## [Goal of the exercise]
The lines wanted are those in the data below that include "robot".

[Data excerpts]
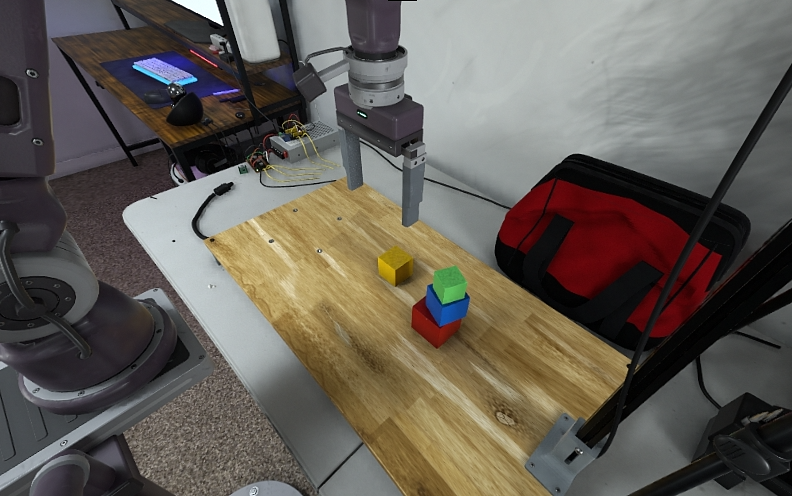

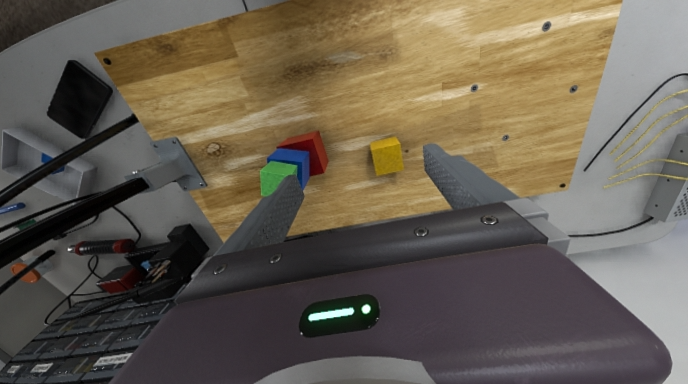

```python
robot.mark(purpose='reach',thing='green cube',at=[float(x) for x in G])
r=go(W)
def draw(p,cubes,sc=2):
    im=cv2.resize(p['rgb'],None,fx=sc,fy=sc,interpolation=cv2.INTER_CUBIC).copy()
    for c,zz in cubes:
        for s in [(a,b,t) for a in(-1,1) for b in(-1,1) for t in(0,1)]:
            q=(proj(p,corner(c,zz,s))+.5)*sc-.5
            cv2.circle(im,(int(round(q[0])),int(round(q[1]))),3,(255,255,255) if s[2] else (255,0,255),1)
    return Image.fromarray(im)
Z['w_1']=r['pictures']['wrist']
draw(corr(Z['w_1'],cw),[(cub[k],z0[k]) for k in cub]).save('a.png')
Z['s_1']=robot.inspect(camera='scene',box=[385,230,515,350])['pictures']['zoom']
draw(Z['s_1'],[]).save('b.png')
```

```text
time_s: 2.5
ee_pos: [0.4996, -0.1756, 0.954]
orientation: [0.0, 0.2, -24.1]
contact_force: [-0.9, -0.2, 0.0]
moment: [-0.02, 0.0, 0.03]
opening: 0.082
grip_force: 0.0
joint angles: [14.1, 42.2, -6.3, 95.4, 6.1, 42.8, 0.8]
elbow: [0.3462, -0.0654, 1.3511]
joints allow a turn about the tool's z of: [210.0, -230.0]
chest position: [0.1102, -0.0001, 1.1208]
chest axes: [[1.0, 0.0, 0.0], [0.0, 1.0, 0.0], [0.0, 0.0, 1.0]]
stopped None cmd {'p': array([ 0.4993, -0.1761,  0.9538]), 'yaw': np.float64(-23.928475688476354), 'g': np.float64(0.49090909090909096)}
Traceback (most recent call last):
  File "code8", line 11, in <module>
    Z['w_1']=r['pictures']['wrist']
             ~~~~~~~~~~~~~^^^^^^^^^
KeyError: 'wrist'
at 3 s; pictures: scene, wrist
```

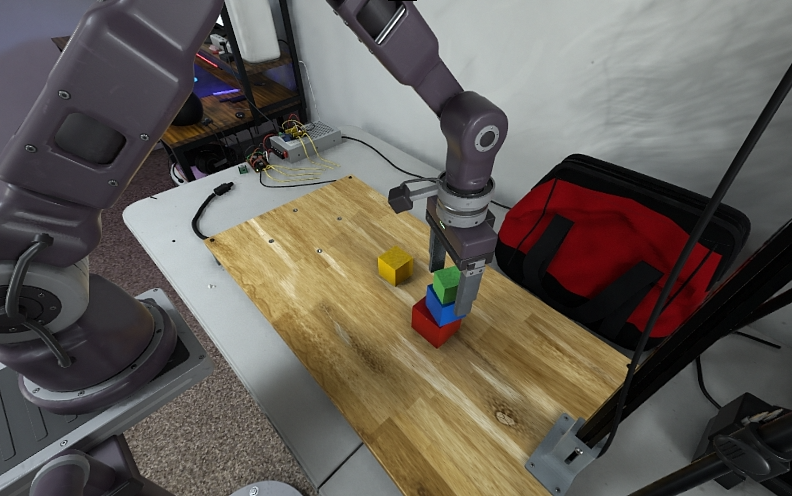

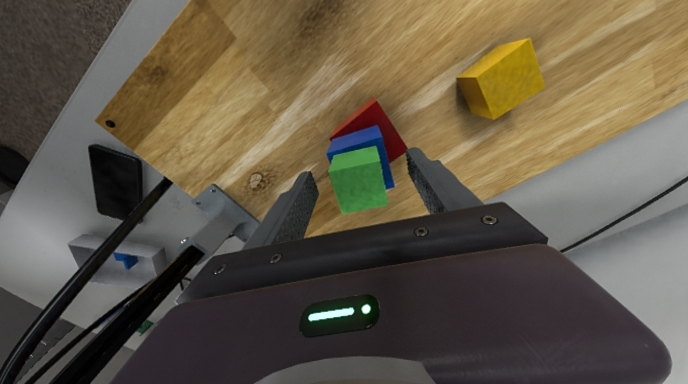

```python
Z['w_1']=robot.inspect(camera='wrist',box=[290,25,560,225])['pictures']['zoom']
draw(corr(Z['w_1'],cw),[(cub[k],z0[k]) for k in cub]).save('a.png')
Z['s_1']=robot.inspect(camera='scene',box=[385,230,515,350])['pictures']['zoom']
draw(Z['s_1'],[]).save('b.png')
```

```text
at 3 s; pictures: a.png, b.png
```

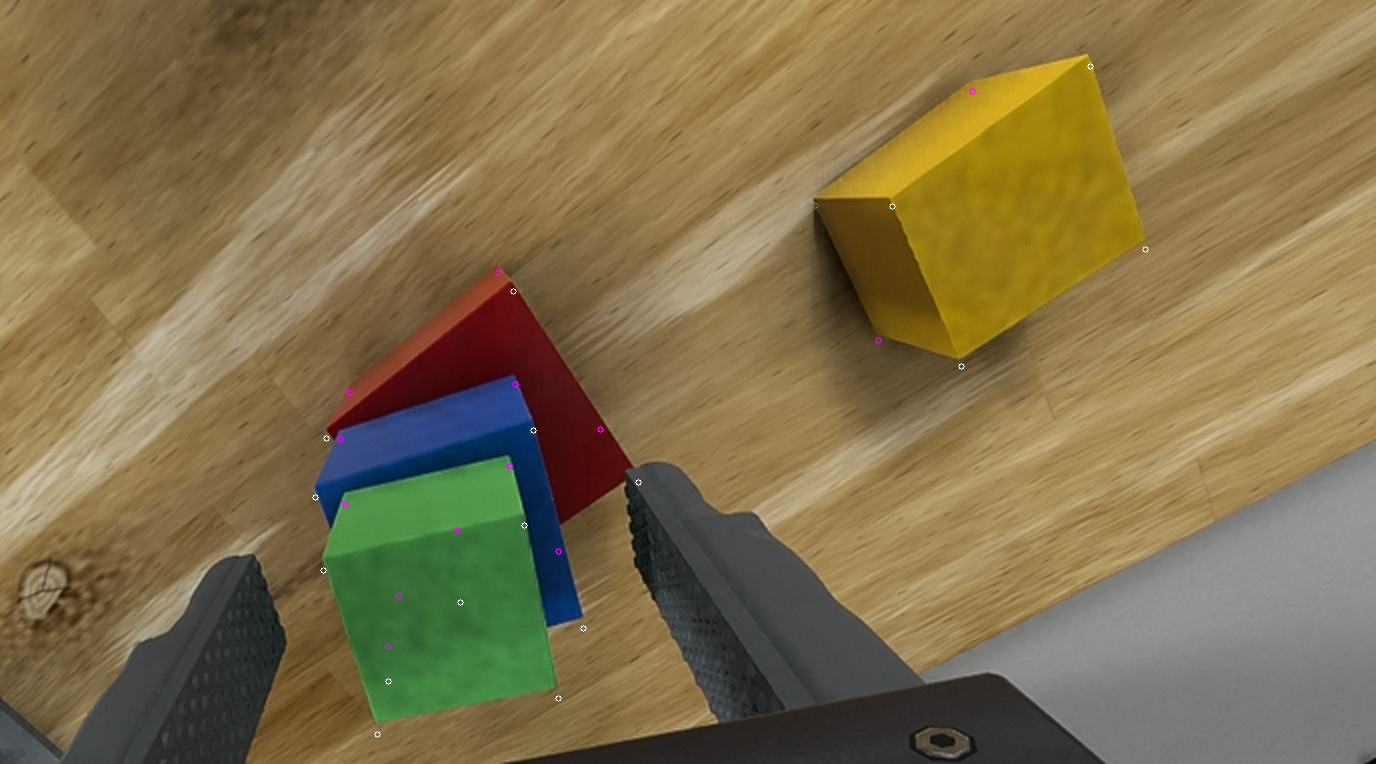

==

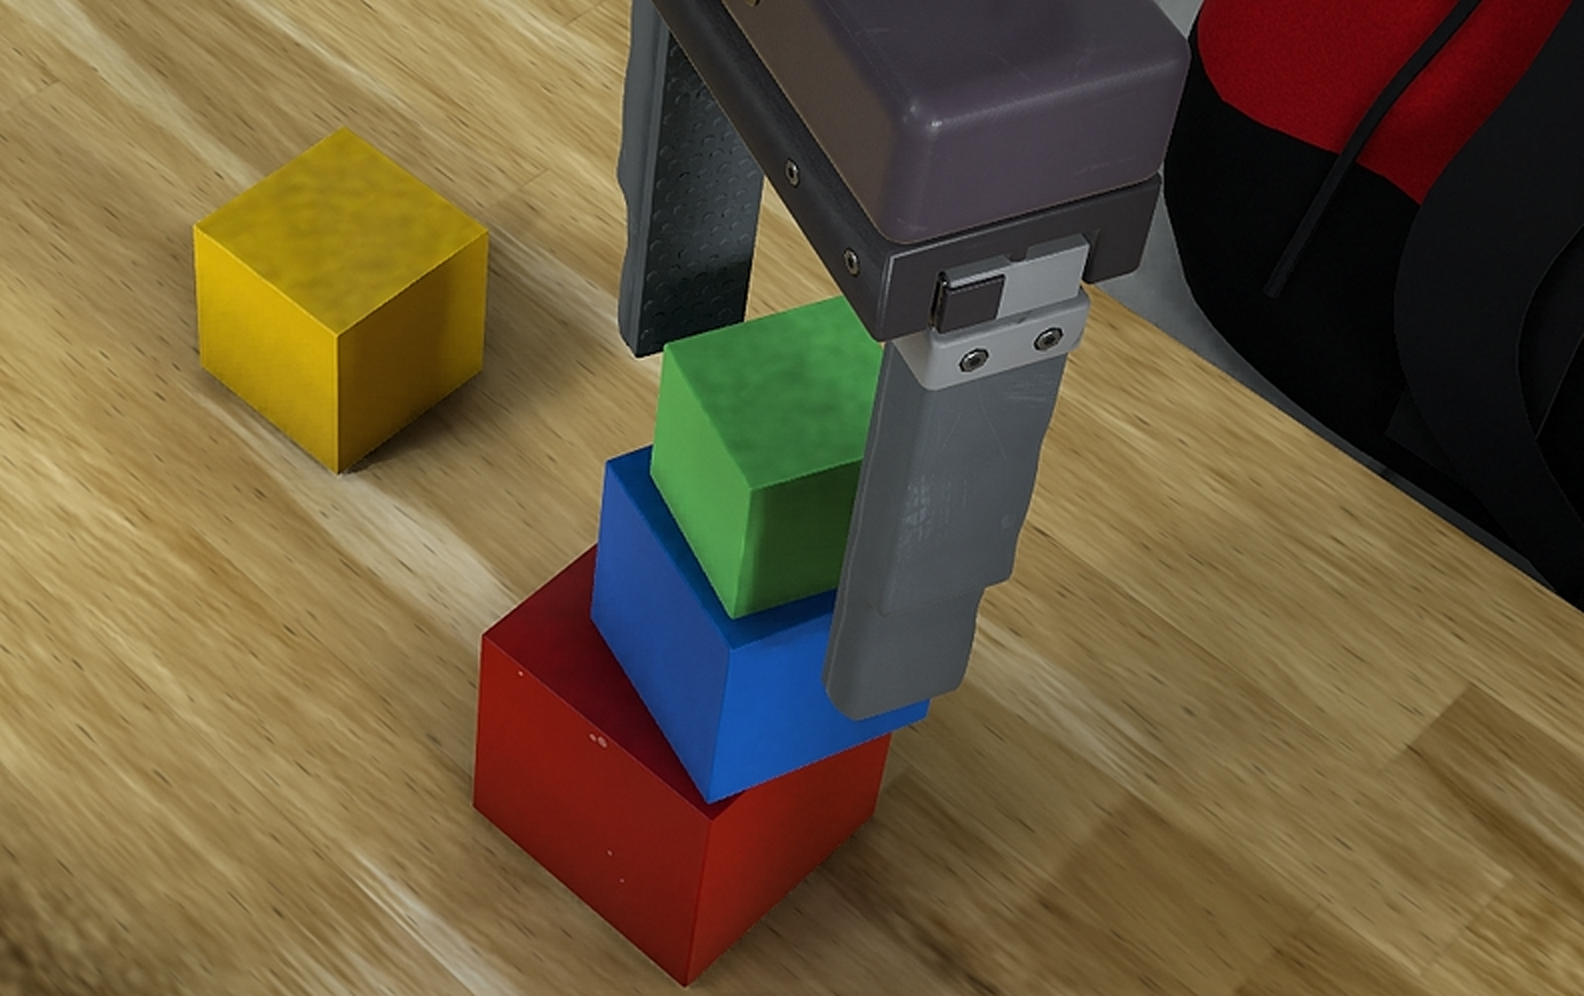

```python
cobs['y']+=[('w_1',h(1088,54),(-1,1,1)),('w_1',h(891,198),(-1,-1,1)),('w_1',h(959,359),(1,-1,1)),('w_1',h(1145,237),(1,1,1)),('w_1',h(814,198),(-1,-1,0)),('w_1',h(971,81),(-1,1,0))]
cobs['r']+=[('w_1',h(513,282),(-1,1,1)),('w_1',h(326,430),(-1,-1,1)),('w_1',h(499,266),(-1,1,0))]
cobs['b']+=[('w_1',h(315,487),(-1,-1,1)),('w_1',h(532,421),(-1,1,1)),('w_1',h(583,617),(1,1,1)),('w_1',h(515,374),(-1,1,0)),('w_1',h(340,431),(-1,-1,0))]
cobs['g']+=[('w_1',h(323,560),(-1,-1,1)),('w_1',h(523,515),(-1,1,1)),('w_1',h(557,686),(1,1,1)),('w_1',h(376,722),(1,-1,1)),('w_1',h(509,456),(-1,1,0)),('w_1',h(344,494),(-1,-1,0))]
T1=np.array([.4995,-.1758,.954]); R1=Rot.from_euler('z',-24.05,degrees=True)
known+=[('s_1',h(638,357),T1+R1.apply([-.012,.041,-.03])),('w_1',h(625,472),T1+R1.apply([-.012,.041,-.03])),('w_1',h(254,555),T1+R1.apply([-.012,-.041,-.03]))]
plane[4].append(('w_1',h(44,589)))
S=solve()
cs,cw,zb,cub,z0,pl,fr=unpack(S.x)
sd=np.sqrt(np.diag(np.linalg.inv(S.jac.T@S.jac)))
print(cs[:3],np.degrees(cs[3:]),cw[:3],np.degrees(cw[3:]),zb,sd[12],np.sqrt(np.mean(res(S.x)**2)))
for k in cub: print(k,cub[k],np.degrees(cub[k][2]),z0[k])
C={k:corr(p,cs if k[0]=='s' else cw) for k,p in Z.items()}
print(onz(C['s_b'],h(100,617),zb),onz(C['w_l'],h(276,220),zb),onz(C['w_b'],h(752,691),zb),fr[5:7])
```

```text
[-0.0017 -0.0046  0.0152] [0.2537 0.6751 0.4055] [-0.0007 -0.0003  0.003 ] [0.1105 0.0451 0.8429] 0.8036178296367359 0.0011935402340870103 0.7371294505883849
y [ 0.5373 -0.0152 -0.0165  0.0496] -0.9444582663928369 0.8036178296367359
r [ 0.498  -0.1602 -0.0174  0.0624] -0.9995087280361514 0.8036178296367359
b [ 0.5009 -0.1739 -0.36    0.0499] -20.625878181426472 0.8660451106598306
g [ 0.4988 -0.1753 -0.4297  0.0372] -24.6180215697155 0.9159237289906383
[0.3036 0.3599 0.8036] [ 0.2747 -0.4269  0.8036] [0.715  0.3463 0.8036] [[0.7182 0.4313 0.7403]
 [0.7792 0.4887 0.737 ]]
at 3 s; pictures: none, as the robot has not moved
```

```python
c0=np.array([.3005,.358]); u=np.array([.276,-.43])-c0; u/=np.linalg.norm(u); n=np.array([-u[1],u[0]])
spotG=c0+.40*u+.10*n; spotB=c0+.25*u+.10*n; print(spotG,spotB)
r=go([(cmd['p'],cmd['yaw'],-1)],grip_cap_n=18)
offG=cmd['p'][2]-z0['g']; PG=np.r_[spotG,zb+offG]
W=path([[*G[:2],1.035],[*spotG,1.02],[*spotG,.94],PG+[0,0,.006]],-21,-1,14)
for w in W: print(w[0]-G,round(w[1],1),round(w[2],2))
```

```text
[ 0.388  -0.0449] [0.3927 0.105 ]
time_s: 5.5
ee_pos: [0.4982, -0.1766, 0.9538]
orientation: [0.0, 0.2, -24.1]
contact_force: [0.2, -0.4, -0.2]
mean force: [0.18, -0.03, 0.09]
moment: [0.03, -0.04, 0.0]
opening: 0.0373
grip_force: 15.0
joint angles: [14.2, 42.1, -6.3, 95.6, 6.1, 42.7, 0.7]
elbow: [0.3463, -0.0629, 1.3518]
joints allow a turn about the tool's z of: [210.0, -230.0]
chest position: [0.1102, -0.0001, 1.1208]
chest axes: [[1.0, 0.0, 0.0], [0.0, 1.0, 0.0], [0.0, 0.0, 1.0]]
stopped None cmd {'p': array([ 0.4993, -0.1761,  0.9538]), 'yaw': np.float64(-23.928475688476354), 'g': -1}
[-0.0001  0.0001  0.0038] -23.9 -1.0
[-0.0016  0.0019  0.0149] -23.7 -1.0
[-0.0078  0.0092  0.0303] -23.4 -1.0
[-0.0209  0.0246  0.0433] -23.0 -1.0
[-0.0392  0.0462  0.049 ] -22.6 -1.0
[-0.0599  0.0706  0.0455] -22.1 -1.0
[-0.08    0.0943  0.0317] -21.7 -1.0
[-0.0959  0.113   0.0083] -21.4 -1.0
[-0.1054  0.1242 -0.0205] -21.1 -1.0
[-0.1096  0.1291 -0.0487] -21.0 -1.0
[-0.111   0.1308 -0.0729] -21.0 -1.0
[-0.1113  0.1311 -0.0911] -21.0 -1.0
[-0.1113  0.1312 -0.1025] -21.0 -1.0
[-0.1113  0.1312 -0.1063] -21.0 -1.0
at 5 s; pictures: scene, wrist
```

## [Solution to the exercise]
robot.mark(purpose='reach',thing='green cube',at=[float(x) for x in G])
Z['s_1']=robot.inspect(camera='scene',box=[385,230,515,350])['pictures']['zoom']
Z['w_1']=robot.inspect(camera='wrist',box=[290,25,560,225])['pictures']['zoom']
Z['s_1']=robot.inspect(camera='scene',box=[385,230,515,350])['pictures']['zoom']
at 3 s; pictures: none, as the robot has not moved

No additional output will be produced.